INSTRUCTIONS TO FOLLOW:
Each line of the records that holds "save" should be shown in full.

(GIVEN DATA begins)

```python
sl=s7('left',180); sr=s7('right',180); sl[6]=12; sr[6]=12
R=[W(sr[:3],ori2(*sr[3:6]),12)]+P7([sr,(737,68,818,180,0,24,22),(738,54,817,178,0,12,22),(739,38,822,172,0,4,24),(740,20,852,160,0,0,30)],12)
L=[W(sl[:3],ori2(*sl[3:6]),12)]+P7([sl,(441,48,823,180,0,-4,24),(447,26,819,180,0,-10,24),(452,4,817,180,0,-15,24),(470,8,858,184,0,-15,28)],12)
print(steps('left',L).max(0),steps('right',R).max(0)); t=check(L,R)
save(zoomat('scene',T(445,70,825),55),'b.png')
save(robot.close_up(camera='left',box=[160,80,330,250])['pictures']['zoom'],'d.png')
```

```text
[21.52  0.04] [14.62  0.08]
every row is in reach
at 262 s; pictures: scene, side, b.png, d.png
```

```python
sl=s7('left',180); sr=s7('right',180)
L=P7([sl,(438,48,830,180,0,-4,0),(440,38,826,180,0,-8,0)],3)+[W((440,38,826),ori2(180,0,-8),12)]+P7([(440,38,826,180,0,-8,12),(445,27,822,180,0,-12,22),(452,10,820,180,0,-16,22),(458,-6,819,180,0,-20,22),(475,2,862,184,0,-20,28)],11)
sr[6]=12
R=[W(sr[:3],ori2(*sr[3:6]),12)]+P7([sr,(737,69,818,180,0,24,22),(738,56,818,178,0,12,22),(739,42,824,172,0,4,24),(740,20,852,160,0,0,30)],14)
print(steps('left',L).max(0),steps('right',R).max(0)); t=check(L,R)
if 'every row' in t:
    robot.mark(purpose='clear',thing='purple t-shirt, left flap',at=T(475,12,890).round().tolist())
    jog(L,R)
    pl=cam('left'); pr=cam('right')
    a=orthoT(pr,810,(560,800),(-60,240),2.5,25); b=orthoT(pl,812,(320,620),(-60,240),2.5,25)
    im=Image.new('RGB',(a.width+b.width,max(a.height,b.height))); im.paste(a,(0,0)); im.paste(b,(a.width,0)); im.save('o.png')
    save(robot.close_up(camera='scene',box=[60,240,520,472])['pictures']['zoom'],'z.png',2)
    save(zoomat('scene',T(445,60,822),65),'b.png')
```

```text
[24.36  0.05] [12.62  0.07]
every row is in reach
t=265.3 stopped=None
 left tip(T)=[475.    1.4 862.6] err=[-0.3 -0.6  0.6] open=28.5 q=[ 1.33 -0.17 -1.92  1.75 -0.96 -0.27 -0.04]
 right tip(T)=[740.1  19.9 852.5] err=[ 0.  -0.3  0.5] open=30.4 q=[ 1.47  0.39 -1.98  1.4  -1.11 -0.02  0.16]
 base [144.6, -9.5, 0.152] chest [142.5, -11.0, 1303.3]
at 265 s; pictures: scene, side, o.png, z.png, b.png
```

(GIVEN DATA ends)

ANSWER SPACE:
save(zoomat('scene',T(445,70,825),55),'b.png')
save(robot.close_up(camera='left',box=[160,80,330,250])['pictures']['zoom'],'d.png')
    im=Image.new('RGB',(a.width+b.width,max(a.height,b.height))); im.paste(a,(0,0)); im.paste(b,(a.width,0)); im.save('o.png')
    save(robot.close_up(camera='scene',box=[60,240,520,472])['pictures']['zoom'],'z.png',2)
    save(zoomat('scene',T(445,60,822),65),'b.png')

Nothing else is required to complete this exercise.